Individuals often respond phenotypically to environmental challenges by innovating and adopting novel behavioral variants. Behavioral (or ‘cultural’) variants are defined here as alternative ways to solve adaptive problems, such as finding food or building shelter. In unpredictable environments, individuals must both be able to adapt to current conditions but also to cope with potential changes in these conditions, they must “hedge their evolutionary bets” against the variability of the environment. Here, we loosely apply this idea to the context of behavioral adaptation and develop an evolutionary model, where cultural variants differ in their level of generality, i.e. the range of environmental conditions in which they provide fitness benefits: generalist variants are characterized by large ranges, specialist variants by small ranges. We use a Moran model (with additional learning opportunities) and assume that each individual’s propensity for innovation is genetically determined, while the characteristics of cultural variants can be modified through processes of individual and social learning.
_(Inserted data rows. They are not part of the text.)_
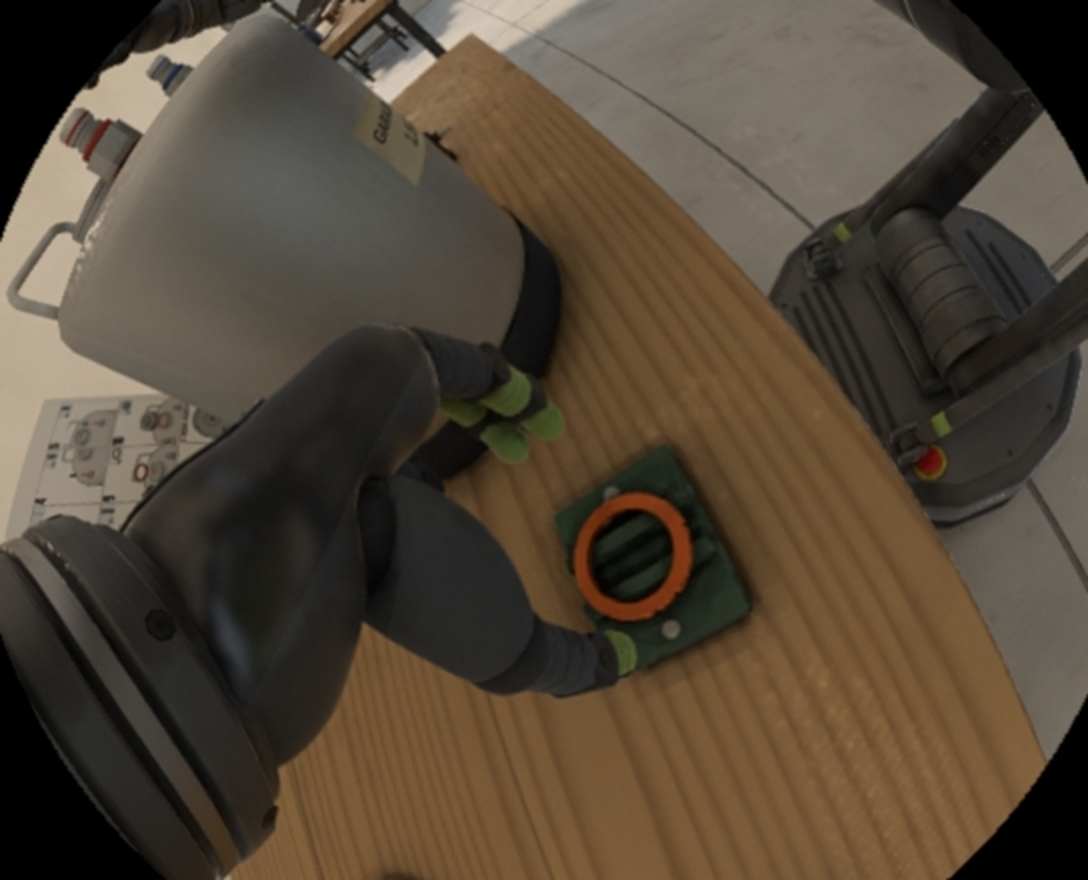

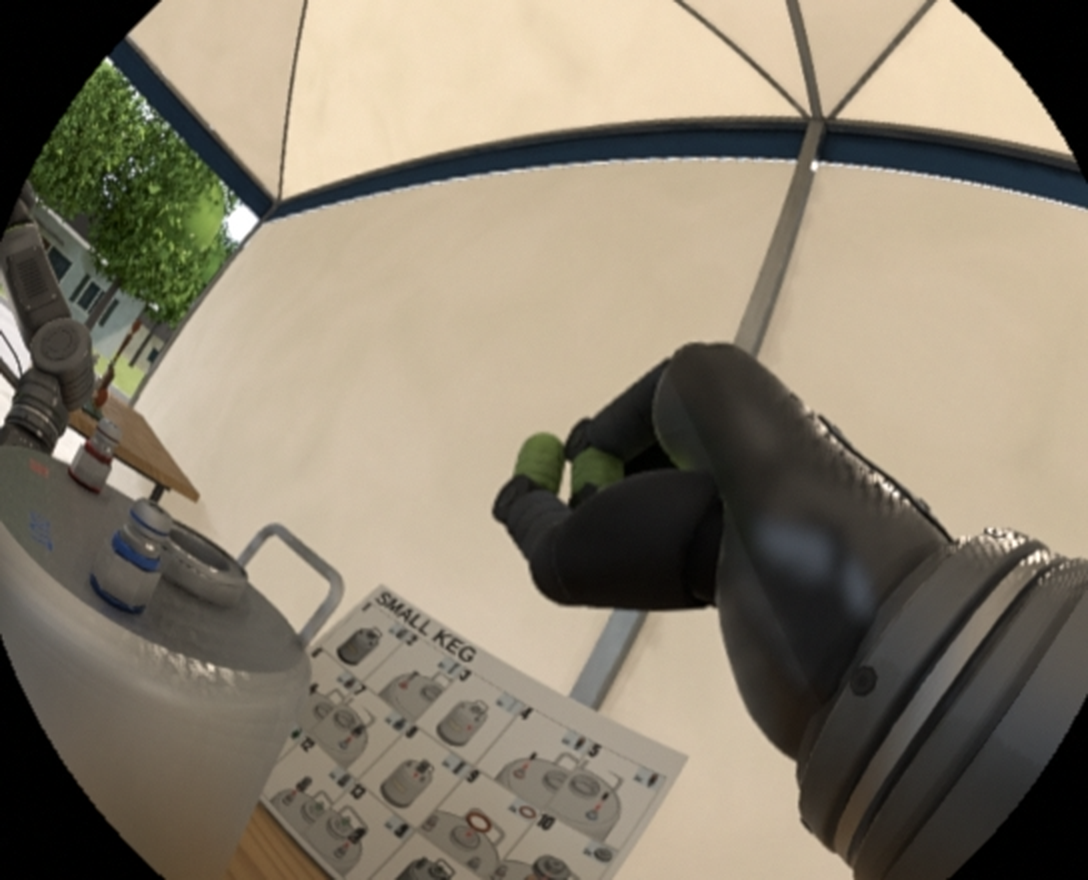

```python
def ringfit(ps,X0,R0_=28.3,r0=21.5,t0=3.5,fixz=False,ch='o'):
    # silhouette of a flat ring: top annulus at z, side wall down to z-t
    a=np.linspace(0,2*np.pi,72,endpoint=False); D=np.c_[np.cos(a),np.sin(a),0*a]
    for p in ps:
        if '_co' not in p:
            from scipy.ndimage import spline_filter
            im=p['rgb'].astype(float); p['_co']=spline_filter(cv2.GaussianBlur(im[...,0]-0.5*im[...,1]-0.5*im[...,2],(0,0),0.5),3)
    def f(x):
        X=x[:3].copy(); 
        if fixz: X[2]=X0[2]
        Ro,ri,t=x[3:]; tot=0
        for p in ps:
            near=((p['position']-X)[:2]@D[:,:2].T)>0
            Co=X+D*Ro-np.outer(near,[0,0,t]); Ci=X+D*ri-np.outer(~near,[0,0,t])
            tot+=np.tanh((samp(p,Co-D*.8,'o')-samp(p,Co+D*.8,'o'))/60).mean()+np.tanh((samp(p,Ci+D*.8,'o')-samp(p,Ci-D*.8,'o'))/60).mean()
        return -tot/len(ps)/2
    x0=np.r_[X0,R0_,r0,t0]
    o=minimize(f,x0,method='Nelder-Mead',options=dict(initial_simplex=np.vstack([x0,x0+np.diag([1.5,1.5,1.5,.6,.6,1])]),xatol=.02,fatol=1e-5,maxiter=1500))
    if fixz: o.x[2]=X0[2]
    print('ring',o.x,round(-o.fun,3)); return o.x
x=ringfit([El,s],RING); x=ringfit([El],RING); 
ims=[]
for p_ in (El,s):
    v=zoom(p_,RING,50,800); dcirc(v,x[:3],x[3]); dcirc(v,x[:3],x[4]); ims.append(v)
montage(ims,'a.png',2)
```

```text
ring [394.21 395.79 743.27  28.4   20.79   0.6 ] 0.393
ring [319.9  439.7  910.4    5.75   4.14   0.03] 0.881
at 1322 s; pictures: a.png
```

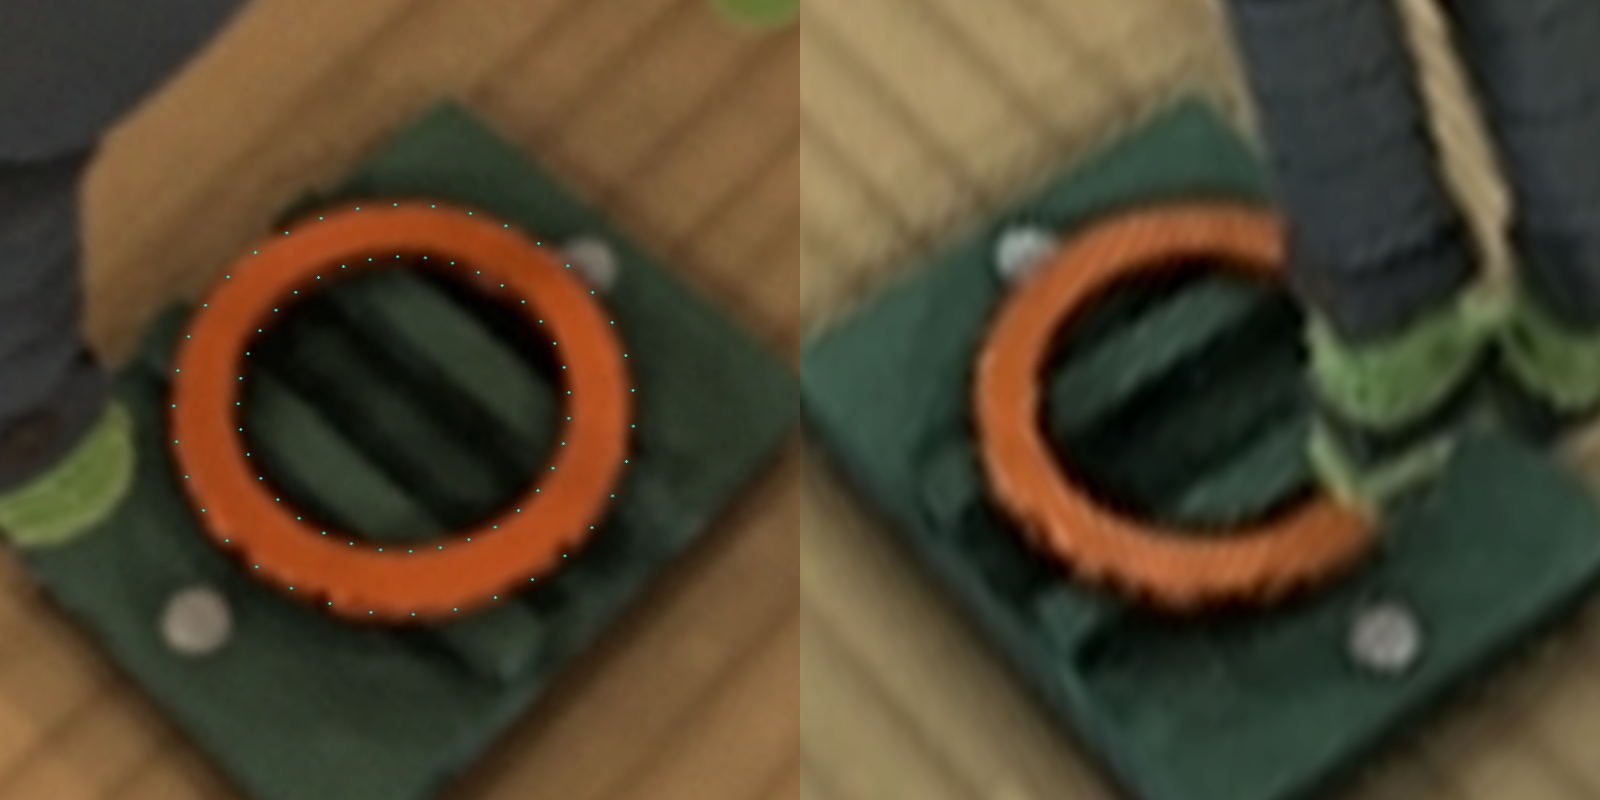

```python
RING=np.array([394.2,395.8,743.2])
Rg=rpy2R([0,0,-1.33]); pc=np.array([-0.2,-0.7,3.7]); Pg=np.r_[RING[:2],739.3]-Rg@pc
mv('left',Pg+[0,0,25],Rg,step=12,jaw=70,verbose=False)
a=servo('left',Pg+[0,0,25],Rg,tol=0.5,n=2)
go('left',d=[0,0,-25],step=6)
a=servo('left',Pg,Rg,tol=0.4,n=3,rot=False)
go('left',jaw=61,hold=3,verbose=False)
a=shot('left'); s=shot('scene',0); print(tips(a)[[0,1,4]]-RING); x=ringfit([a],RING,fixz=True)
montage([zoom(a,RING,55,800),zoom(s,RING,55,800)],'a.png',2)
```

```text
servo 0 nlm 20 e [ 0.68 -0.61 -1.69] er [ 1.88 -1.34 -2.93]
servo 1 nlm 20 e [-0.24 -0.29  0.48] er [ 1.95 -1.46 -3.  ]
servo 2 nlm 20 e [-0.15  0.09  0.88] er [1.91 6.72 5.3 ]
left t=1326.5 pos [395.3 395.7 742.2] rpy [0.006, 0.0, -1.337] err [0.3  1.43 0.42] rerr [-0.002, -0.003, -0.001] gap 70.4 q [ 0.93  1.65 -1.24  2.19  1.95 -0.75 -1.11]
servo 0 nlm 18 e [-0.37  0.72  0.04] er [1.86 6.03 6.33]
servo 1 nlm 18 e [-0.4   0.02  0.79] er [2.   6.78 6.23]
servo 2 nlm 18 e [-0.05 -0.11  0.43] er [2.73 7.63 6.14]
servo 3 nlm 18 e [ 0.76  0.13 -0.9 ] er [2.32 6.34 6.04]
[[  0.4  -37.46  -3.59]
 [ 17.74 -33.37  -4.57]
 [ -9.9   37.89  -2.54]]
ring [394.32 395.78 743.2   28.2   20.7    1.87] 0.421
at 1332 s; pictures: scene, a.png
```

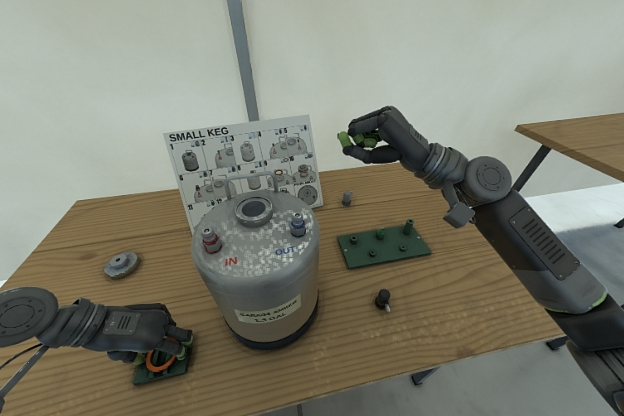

Our model demonstrates that flexibly adjusting the level of generality allows individuals to navigate the trade-off between fast and reliable initial adaptation and the potential for long-term improvements. In situations with many (social or individual) learning opportunities, no adjustment of the innovation rate, i.e. the propensity to learn individually, is required to adapt to changed environmental conditions: fast adaptation is guaranteed by solely adjusting the level of generality of the cultural variants. Few learning opportunities, however, require both processes, innovation and trait generality, to work hand in hand. To explore the effects of different modes of innovation, we contrast independent invention and modification and show that relying largely on modifications improves both short-term and long-term adaptation. Further, inaccuracies in social learning provide another source of variant variation that facilitates adaptation after an environmental change. However, unfaithful learning is detrimental to long-term levels of adaptation. Our results demonstrate that the characteristics of cultural variants themselves can play a major role in the adaptation process and influence the evolution of learning strategies.